I guess I shouldn’t be too surprised that Wright has become anxious to change things up a bit and get a little more artsy. “Evolve or die,” as the late John Lennon once said during the recording of Sgt. Pepper. Wright’s 2017 movie Baby Driver attempted to extend his artistic reach beyond his usual grasp, but as far as plot and story goes, that action-heist-car chase crime thriller is far more satisfying than Soho. Of course, Wright reportedly spent two decades developing Driver, having started working on the script as an adolescent. Soho feels like it was slapped together over a long weekend of heavy drinking and bong hits some time during the height of the #MeToo controversy. This is all the more perplexing considering that the film was co-written with a woman screenwriter, Krysty Wilson-Cairns, who also co-wrote the script of Sam Mendes’ perfectly respectable (if not entirely memorable) World War I drama, 1917, for which she shared an Academy Award nomination for Best Original Screenplay with Mendes. Soho is definitely attempting to make some kind of a statement about women and what they have had to deal with in the professional world in both the past and in the present, but whatever it is that it’s trying to say is much too garbled to make out. Surely Wilson-Cairns must have a more distinct take.
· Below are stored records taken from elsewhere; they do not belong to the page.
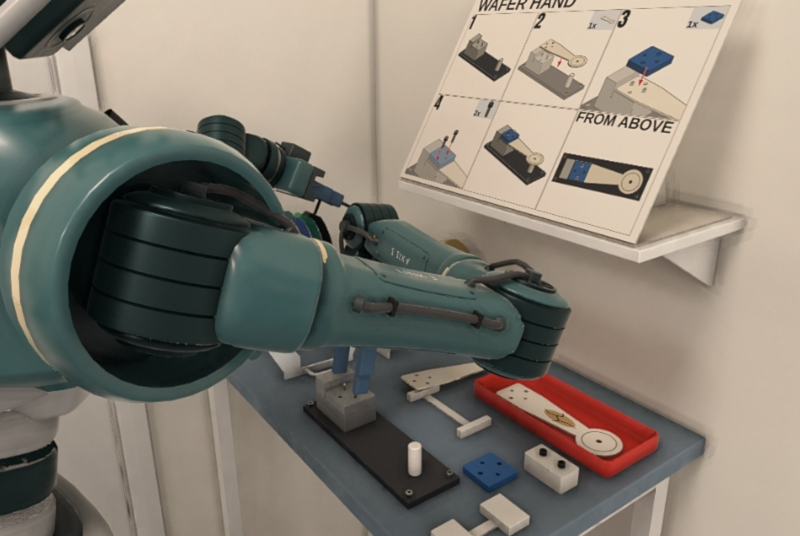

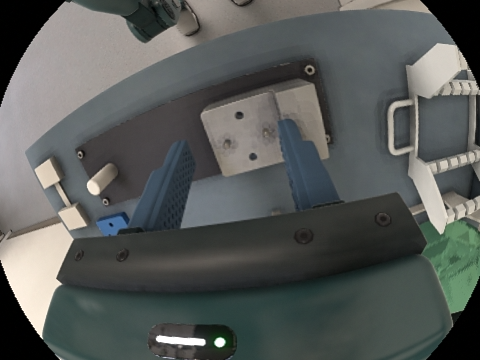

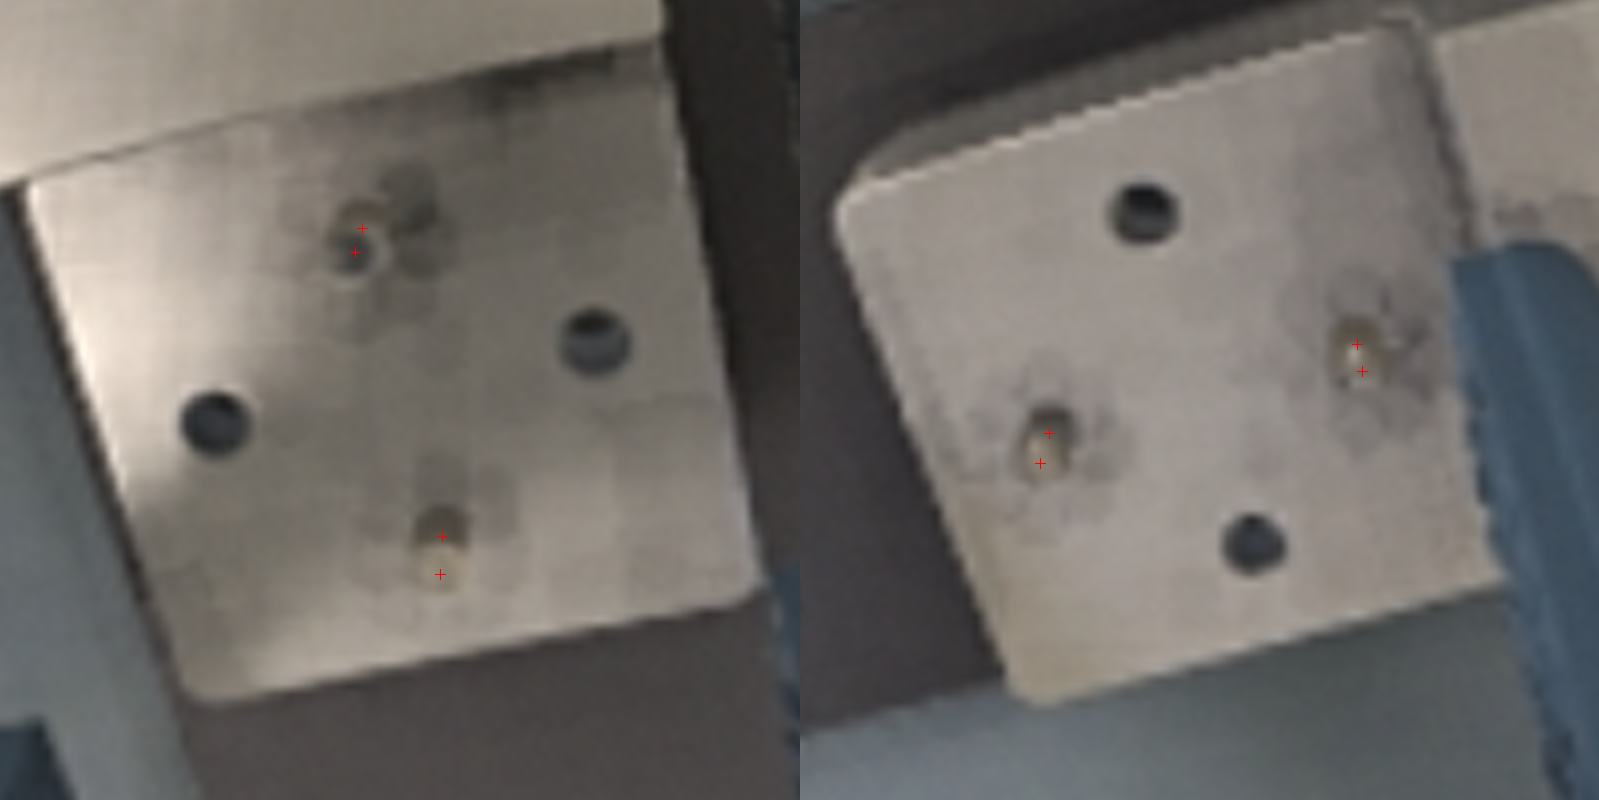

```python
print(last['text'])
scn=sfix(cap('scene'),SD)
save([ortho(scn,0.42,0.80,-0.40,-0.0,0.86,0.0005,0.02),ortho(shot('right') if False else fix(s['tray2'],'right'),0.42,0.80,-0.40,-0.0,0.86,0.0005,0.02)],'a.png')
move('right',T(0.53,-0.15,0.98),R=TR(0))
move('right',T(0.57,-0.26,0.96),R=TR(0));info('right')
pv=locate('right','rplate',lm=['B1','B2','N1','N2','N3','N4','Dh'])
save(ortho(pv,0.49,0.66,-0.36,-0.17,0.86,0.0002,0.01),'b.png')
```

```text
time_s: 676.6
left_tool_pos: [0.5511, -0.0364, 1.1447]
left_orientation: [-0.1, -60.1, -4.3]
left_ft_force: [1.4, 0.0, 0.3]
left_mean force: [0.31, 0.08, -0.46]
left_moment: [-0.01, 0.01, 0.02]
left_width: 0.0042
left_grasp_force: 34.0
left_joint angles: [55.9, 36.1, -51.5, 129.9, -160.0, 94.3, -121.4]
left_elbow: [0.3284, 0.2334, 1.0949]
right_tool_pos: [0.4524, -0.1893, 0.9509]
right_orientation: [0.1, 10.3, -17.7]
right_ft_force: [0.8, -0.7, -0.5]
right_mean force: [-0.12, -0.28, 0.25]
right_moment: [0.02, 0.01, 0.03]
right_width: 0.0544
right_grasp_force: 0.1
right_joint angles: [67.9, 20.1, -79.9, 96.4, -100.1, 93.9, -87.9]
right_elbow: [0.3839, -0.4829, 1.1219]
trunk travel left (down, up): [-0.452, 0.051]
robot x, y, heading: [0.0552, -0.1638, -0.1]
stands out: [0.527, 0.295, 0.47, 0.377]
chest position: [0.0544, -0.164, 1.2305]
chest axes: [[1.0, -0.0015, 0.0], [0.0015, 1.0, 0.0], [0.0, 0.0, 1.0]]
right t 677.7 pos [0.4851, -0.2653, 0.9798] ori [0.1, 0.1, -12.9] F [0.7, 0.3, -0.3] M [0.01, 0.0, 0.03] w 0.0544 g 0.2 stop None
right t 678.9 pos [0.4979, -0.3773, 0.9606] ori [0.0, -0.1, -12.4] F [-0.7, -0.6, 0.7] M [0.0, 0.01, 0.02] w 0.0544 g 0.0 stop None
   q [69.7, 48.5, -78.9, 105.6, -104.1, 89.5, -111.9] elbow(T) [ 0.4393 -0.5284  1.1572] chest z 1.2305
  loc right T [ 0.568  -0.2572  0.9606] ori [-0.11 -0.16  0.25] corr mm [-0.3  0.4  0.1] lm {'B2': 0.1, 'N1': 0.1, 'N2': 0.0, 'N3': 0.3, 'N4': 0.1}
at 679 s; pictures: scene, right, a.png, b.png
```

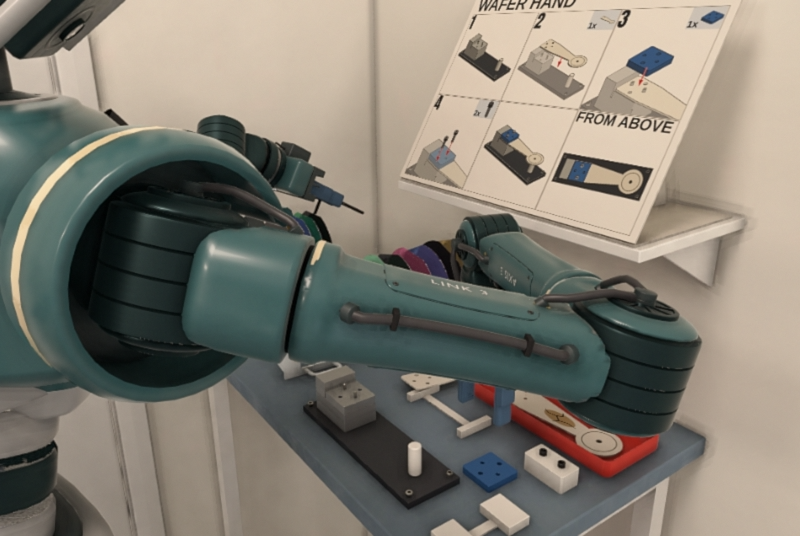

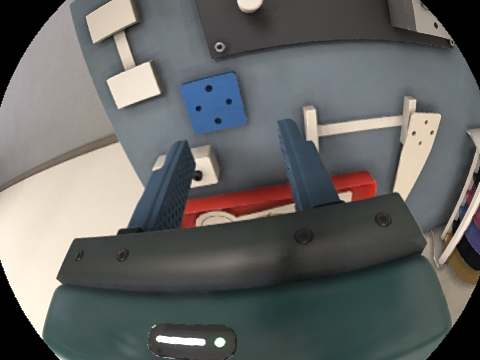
The film looks good, to be sure. Edgar Wright never fails to deliver pretty pictures and some interesting camera work, and he obviously finds mid-1960s London to be quite the inspiration. But–and this should be more than obvious to a filmmaker of Wright’s caliber–if you’re going to pull a bait-and-switch on your audience, the switch had better turn out be a lot more satisfying than what they thought they were getting when they took the bait. At the very least, you shouldn’t totally undermine in the final act a major part of the premise that you had set up in the first.
It was entirely fitting that Wright should cast veteran actors Terrence Stamp and Diana Rigg in a film that in part harkens back to the swinging ’60s. But Stamp turns out to be a mostly incidental character and so he’s unjustly wasted in this movie. And it’s very sad that this was Rigg’s final curtain. Young lead actress Thomasin McKenzie is fine in the lead role of Eloise considering that she’s saddled with a character who’s almost an entirely reactive protagonist, an apparently unintended irony considering the film’s semi-feminist pretensions. (McKenzie was far better in the underrated and underappreciated JoJo Rabbit.) Matt Smith also appears to be trying his best with the script’s shallow character development.
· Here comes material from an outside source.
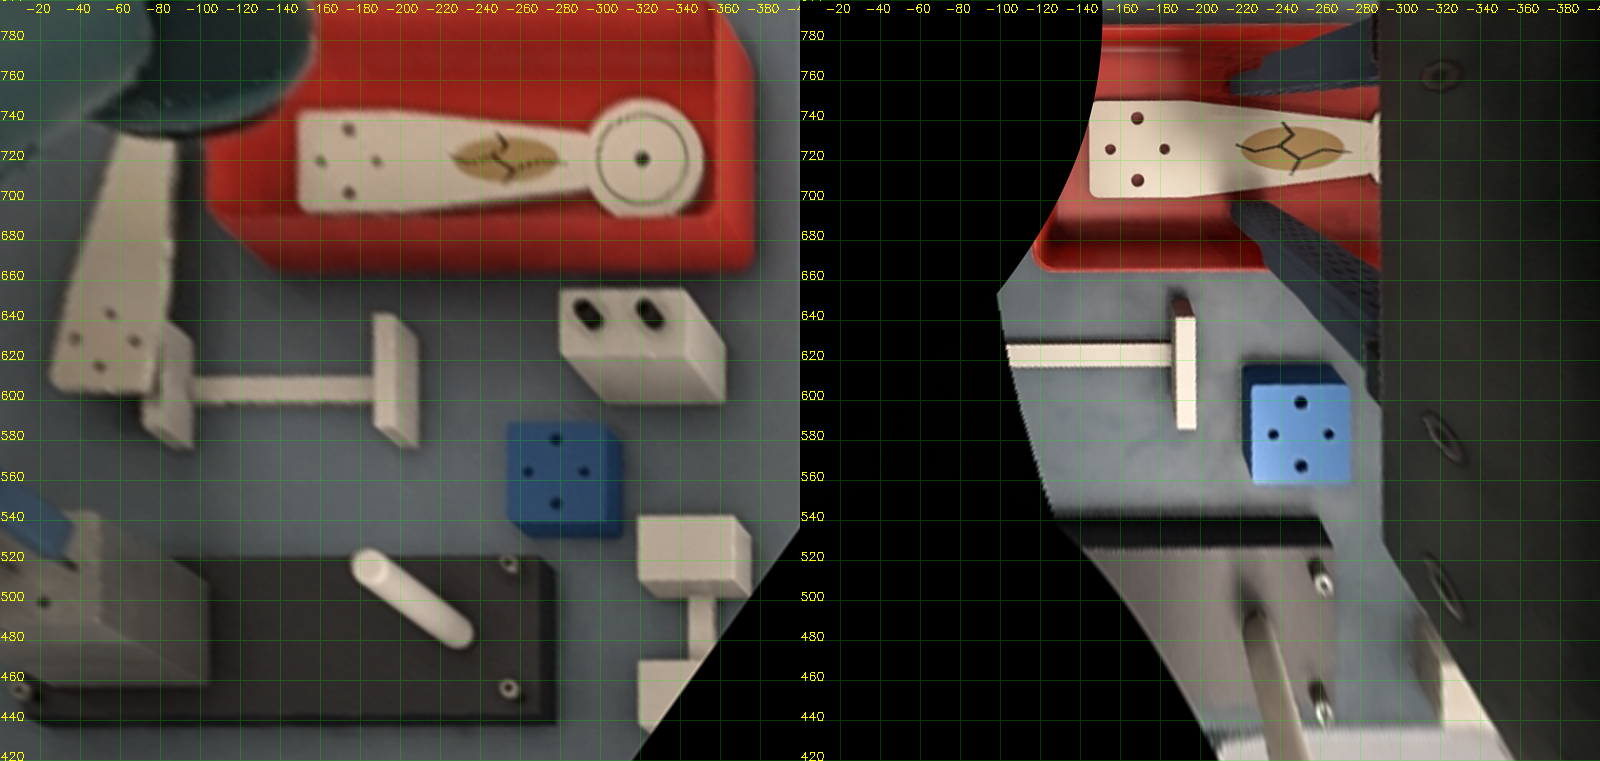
I appear to be a part of a small minority, however. Soho has an audience rating of 92% on Rotten Tomatoes and though the critics’ rating is a more tepid 74%, that strikes me as surprisingly high in light of just how bad this film is. As horror, while I suppose it does have its moments of creepiness, it’s not really that scary. There aren’t any moments that shock and jolt you out of your seat. This flick also fails as suspense. Only a total moron would fail to see the film’s supposed “twist” being telegraphed well in advance of its “big reveal” (which, as I’ve alluded to above, completely contradicts a major element of the film’s established premise, leaving the viewer completely befuddled). Either people are getting dumber, or perhaps I’m becoming more and more crotchety as I age. Or maybe it’s both.
Last Night in Soho does seem to be the kind of neon-shiny crap that people typically flock to these days.